The first time you use the BrainLife CLI on a machine, you need to log in with the brainlife.io credentials
bl login
You can run the App with CLI as follow:
bl app run --id 60f83394b99111089ab55f80 --project <project_id> --input t1:<t1_object_id> --input mask:<mask_object_id>
the output is stored in the reference project specified with the id <project_id>
. You can retrieve the object_id using the command bl data query
, e.g to get the id of the mask file for the subject 0001 :
bl data query --subject 0001 --datatype neuro/mask --project <projectid>
If not present yet, you can upload a new file in a project using bl data upload
. For example, in the case of T1-w file, for the subject 0001 you can run:
bl data upload --project <project_id> --subject 0001 --datatype "neuro/anat/t1w" --t1 <full_path>
You can run the code on your local machine by git cloning this repository. You can choose to run it with dockers, avoiding to install any software except for singularity. Furthermore, you can run the original script using local software installed.
It is possible to run the app locally, using the dockers that embedded all needed software.

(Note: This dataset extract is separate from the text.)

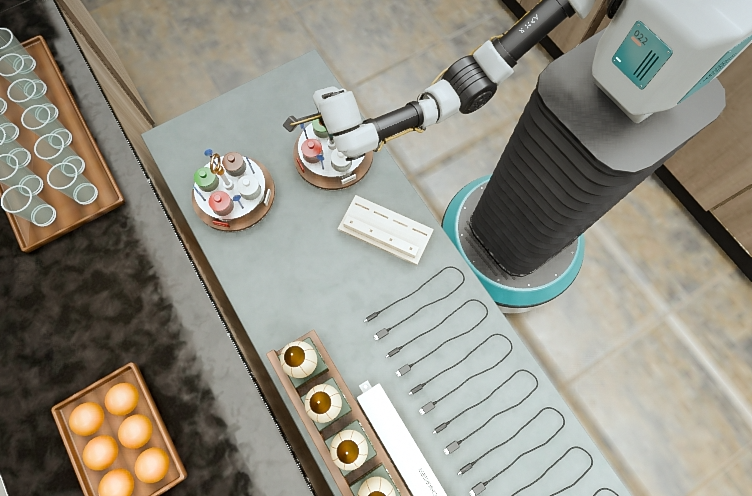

This is exactly the same way that apps run code on brainlife.io
Inside the cloned directory, create config.json
with something like the following content with the fullpaths to your local input files:
{
"t1": "./t1.nii.gz",
"mask": "./mask.nii.gz"
}
Launch the app by executing main
.
./main
To avoid using the config file, you can input directly the fullpath of the filess using the script main.sh
:
main.sh <t1.ext> <mask.ext> [<outputdir>] [--no-histmatch]
where the --no-histmatch
option can be used if you want to avoid performing histogram matching on the reference image.
The App needs singularity
to run.
The output of bl_app_dbb_DisSeg are the predicted segmentation volume of the 3D U-Net and a json file describing the labels of the segmented volume.
The files are stored in the working directory, under the folder ./segmentation with the name segmentation.nii.gz , for the semgnetaion volume and label.json, for the json file.

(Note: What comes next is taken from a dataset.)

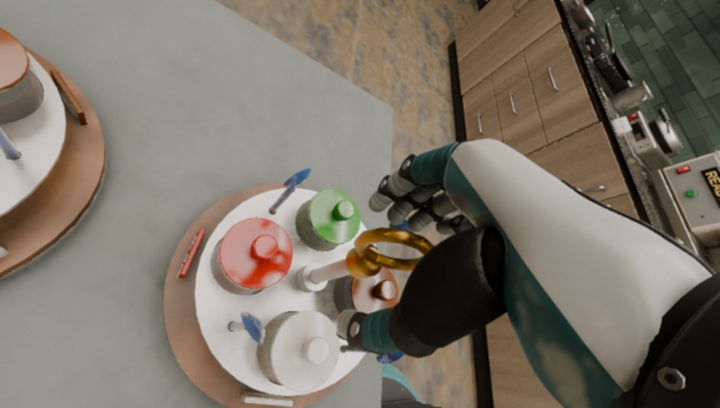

Clone this repository using git on your local machine to run this script.
main_local.sh <t1.ext> <mask.ext> [<outputdir>] [--no-histmatch]
The outputs of bl_app_dbb_DisSeg are the predicted segmentation volume of the 3D U-Net and a json file describing the labels of the segmented volume.

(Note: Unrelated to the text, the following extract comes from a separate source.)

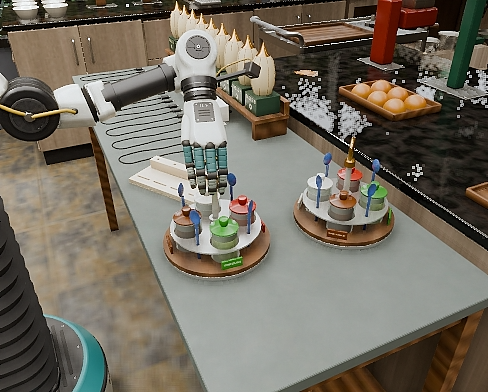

The files are stored in the working directory, under the folder ./segmentation with the name segmentation.nii.gz , for the semgnetaion volume and label.json, for the json file.
In order to use the script, the following software must be installed:
- ANTs, Advanced Normalization Tools (version >= 2.1.0)
It is also necessary that Python 2.7.x is installed, with the following modules:
- scikit-image=0.14.2
- requests=2.22.0
- nibabel=2.5.1
- pydicom=1.3.0
- tqdm=4.38.0
- pyvista
- vtk=8.1.2
- libnetcdf=4.6.2
- tensorflow-gpu=1.10.0
- Cuda toolkit 9.0 or 9.1
It is suggested to install python modules using conda.
conda install -c anaconda python=2.7 scikit-image=0.14.2 \
&& conda install -c anaconda python=2.7 requests=2.22.0 \
&& conda install -c conda-forge nibabel=2.5.1 \
&& conda install -c conda-forge pydicom=1.3.0 \
&& conda install -c conda-forge tqdm=4.38.0 \
&& conda install -c anaconda tensorflow-gpu=1.10.0 cudatoolkit=9.0 \
&& conda install -c conda-forge pyvista "vtk=8.1.2" "libnetcdf=4.6.2"
You can run the tool to reproduce the results on the test set of DBB Distorted Brain Benchmark using the script with dockers:
run_test.sh <download_dir> <output_dir>
or with local softwares installed:
run_test_local.sh <download_dir> <output_dir>
The script performs the automatic download of the published testset (using brainlife CLI
) of the DBB benchmark (https://doi.org/10.25663/brainlife.pub.24) in the folder <download_dir>
. Then, the script predicts the segmentation volume for each subject and stores the results in <output_dir>
.
Finally, the script computes the dice score between the predicted segmentation and the test set ground-truth, and create the final csv file, named average_dice_score.csv (stored in <output_dir>
), reporting the average dice score across the subjects for each label of the segmented volumes.